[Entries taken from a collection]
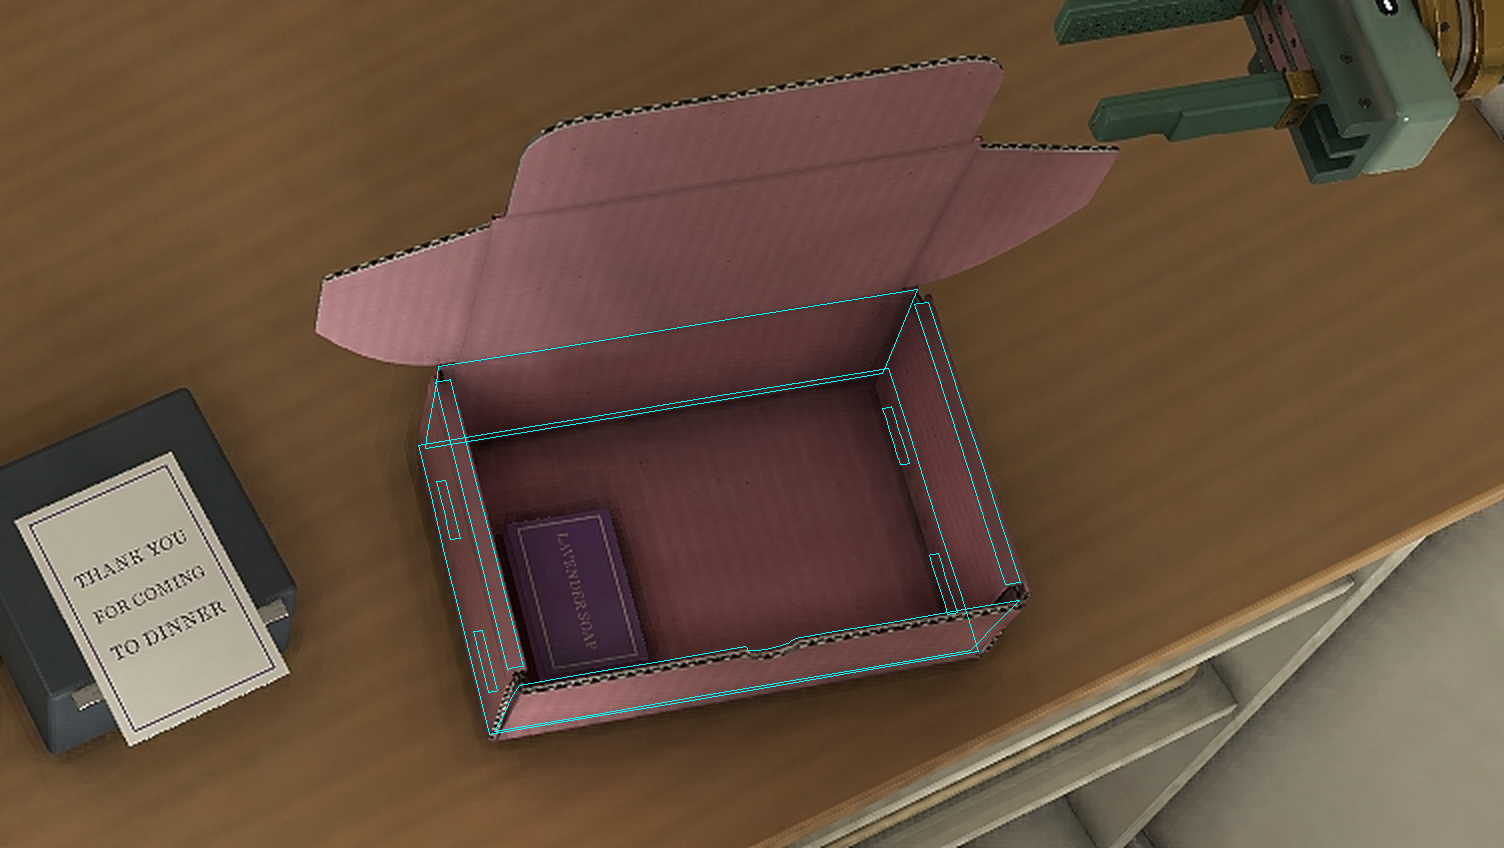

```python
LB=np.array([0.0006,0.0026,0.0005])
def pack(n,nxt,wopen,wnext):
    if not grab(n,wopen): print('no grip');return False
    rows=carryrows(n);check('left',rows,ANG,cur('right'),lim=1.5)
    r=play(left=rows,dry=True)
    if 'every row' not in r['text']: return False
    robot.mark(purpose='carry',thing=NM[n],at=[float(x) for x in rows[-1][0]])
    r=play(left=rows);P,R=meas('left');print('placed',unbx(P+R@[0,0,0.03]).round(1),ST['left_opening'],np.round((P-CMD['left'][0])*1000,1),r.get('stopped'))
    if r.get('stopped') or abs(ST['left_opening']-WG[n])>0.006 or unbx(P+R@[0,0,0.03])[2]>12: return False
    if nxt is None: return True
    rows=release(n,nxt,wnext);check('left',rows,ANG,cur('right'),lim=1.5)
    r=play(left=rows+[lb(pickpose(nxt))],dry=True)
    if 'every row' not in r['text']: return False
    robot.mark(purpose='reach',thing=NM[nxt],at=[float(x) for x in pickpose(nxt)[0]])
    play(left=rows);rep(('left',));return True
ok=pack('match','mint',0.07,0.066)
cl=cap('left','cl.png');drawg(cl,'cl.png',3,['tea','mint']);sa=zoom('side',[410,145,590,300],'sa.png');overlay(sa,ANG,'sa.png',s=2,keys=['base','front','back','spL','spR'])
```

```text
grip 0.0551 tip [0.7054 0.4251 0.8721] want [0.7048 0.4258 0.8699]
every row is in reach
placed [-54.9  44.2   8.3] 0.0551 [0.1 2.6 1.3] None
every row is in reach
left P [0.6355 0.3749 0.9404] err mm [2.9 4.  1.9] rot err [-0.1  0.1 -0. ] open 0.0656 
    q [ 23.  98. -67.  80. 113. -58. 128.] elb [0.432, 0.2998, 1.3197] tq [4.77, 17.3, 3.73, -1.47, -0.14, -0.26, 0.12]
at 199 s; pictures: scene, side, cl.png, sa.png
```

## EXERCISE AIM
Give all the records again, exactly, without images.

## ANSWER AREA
```python
LB=np.array([0.0006,0.0026,0.0005])
def pack(n,nxt,wopen,wnext):
    if not grab(n,wopen): print('no grip');return False
    rows=carryrows(n);check('left',rows,ANG,cur('right'),lim=1.5)
    r=play(left=rows,dry=True)
    if 'every row' not in r['text']: return False
    robot.mark(purpose='carry',thing=NM[n],at=[float(x) for x in rows[-1][0]])
    r=play(left=rows);P,R=meas('left');print('placed',unbx(P+R@[0,0,0.03]).round(1),ST['left_opening'],np.round((P-CMD['left'][0])*1000,1),r.get('stopped'))
    if r.get('stopped') or abs(ST['left_opening']-WG[n])>0.006 or unbx(P+R@[0,0,0.03])[2]>12: return False
    if nxt is None: return True
    rows=release(n,nxt,wnext);check('left',rows,ANG,cur('right'),lim=1.5)
    r=play(left=rows+[lb(pickpose(nxt))],dry=True)
    if 'every row' not in r['text']: return False
    robot.mark(purpose='reach',thing=NM[nxt],at=[float(x) for x in pickpose(nxt)[0]])
    play(left=rows);rep(('left',));return True
ok=pack('match','mint',0.07,0.066)
cl=cap('left','cl.png');drawg(cl,'cl.png',3,['tea','mint']);sa=zoom('side',[410,145,590,300],'sa.png');overlay(sa,ANG,'sa.png',s=2,keys=['base','front','back','spL','spR'])
```

```text
grip 0.0551 tip [0.7054 0.4251 0.8721] want [0.7048 0.4258 0.8699]
every row is in reach
placed [-54.9  44.2   8.3] 0.0551 [0.1 2.6 1.3] None
every row is in reach
left P [0.6355 0.3749 0.9404] err mm [2.9 4.  1.9] rot err [-0.1  0.1 -0. ] open 0.0656 
    q [ 23.  98. -67.  80. 113. -58. 128.] elb [0.432, 0.2998, 1.3197] tq [4.77, 17.3, 3.73, -1.47, -0.14, -0.26, 0.12]
at 199 s; pictures: scene, side, cl.png, sa.png
```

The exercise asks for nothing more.